China’s Strategic Trade Pivot: Why the Future of Global Commerce May Bypass the Dollar


The escalating US-China trade war has reached a critical juncture, with both nations imposing retaliatory tariffs exceeding 100% on key imports. As Washington and Beijing dig in, China is accelerating its shift toward self-sufficiency and alternative trade and monetary systems—a move that could redefine global economic alliances. China’s push for alternatives isn’t new, but it directly challenges the “exorbitant privilege” of the USD-based monetary system, which has long underpinned global trade. Below is a breakdown of the current landscape and what’s next:

1. The Tariff War: By the Numbers

– China’s Retaliation: An additional 50%+ tariff put on all US imports reached a total of now 125%, targeting soybeans, semiconductors, and energy products such as LPG/LNG. Beijing has stated it will “ignore” further US tariff hikes, as American goods are already priced out of the Chinese market.

– US Response: Tariffs on Chinese goods raised to 145%, with a 90-day ‘pause’ for other effected nations and further exempting Chinese exports of smart phones, computers, and other certain electronic products, as US companies like Apple is highly effected.

– Immediate Impact:

  – Agricultural Trade Collapse: US soybean exports to China (21% market share) face substitution by Brazilian suppliers.

  – Tech Decoupling: China’s $11.8B semiconductor imports from the US now can be diverted to Japan/South Korea.

  – Energy Shifts: US propane exports to China (more than 50% of China’s imports) may plummet, forcing reliance on the Middle Eastern suppliers.

Source: Caixin/Galaxy Securities

2. China’s Counterplay: Building Parallel Systems

– Monetary Pivot and the Rise of Alternatives What It Means: From Seniorage to Settlement Sovereignty

For decades, China used its trade surpluses to buy U.S. Treasuries, indirectly financing U.S. deficits.

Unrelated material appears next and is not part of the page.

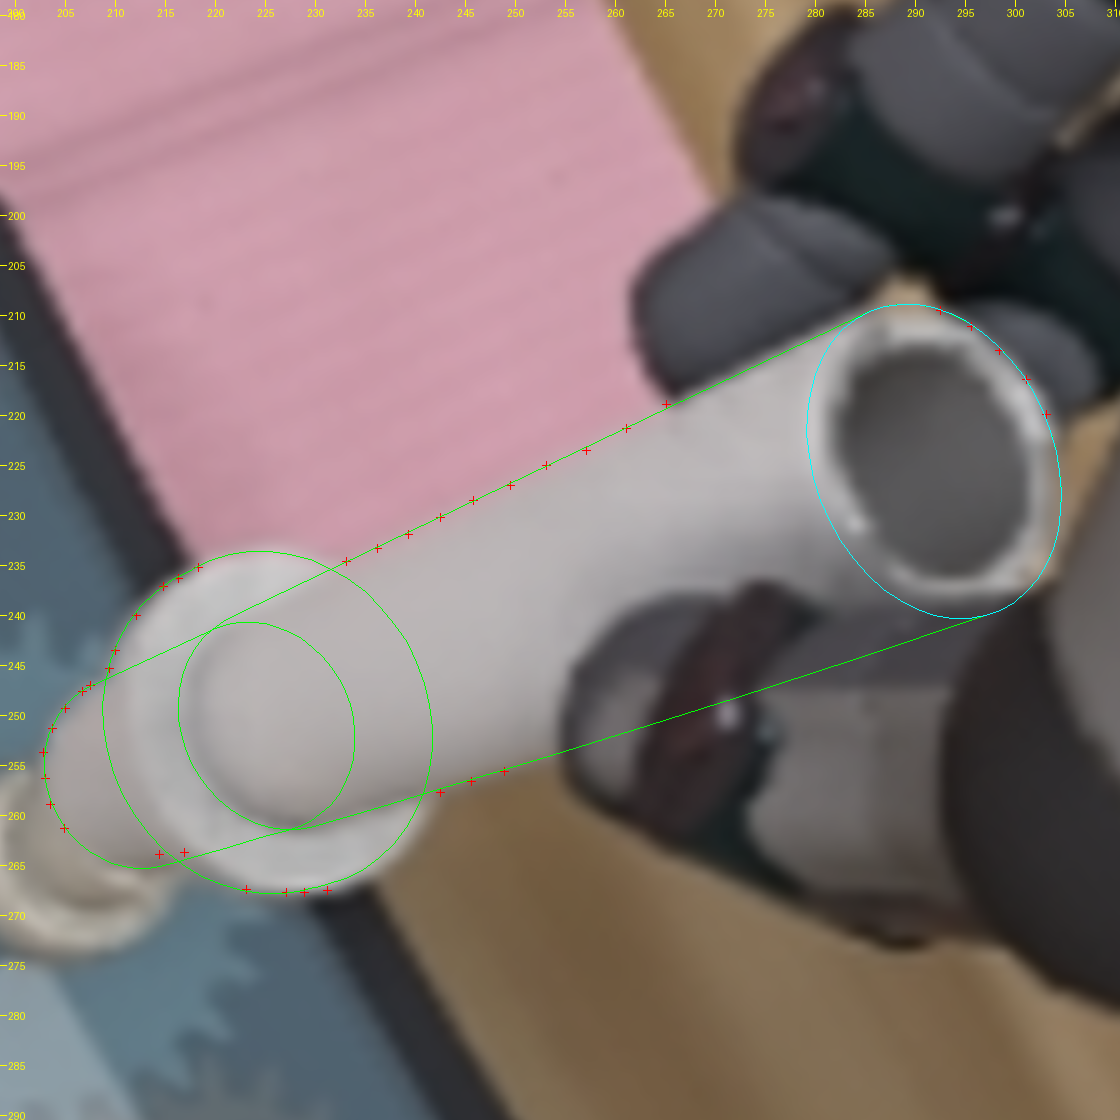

This ‘dollar recycling‘ system is now slowly being phased out. China is increasingly using its foreign reserves for:
Bilateral RMB-based settlements: Through SWAP lines with counterparty Central banks.
Gold accumulation: Reserves up 63% since 2022 (Int. Investment Position of China-SAFE).
Sovereign digital currency pilots: CBDC, e-CNY and mBridge.
Investing in regional trade infrastructures

Because of its diversification strategy, China’s holding of  the foreign currency  assets in its total portfolio has been decreased from 66% in 2004 to 32% in 2024, and direct investments increased from 6% to 31% replacing the dominance of FC holdings.

China is phasing out its role in financing US deficits by reducing Treasury holdings (from $1.3T in 2013 to $775B in 2024) the lowest since 2009 and reallocating reserves.

Source: China’s IIP – PBOC, Safe

Previously, U.S. deficits were sustained by foreign buyers (like China) purchasing Treasuries with trade surpluses. This enabled ‘seniorage‘—exchanging printed dollars for real goods. But the rise of RMB-denominated trade, CBDCs, and BRICS cooperation threatens this model.
If global trade flows increasingly avoid the dollar, the U.S. may face:
– Higher borrowing costs
– Reduced global influence in capital markets
– Shift in trade finance architecture

China is also pushing the de-dollarization through  BRICS+ and Commodity Alliances. BRICS members (now expanded to 10 nations) are increasing local currency trade, with China backing commodity-backed exchange mechanisms.

China is also working with the BIS Innovation Hub, Hong Kong, Thailand, UAE, and now Saudi Arabia on mBridge—a cross-border CBDC platform aiming to lower transaction costs and time while reducing reliance on SWIFT. While early figures remain unverified, the strategic intent is clear: China is building a parallel payment architecture.

3. Conclusion

The U.S.-China trade confrontation has transcended tariffs—what we are witnessing is a deeper structural shift in global finance, supply chains, and monetary sovereignty. China’s response is not reactive, but strategic: through the development of CBDCs, bilateral trade agreements, and reserve diversification, it is laying the groundwork for a trade ecosystem less reliant on the U.S. dollar.

China is no longer just adapting to the current system—it is actively reshaping it. By aligning industrial policies (e.g., semiconductor subsidies), digital finance initiatives and geopolitical frameworks like BRICS+, Beijing is positioning itself at the center of a new, multipolar trade and monetary architecture.

4. What’s Next?

– Short-Term: Volatility in energy/agricultural markets; US exporters scramble for new buyers (Europe/Latin America).

– Mid-Term: China’s domestic semiconductor/agricultural output rises; CBDC adoption accelerates in Global South.

– Long-Term: A bifurcated trade system emerges—US-centric vs. China-led blocs—with competing tech/currency standards.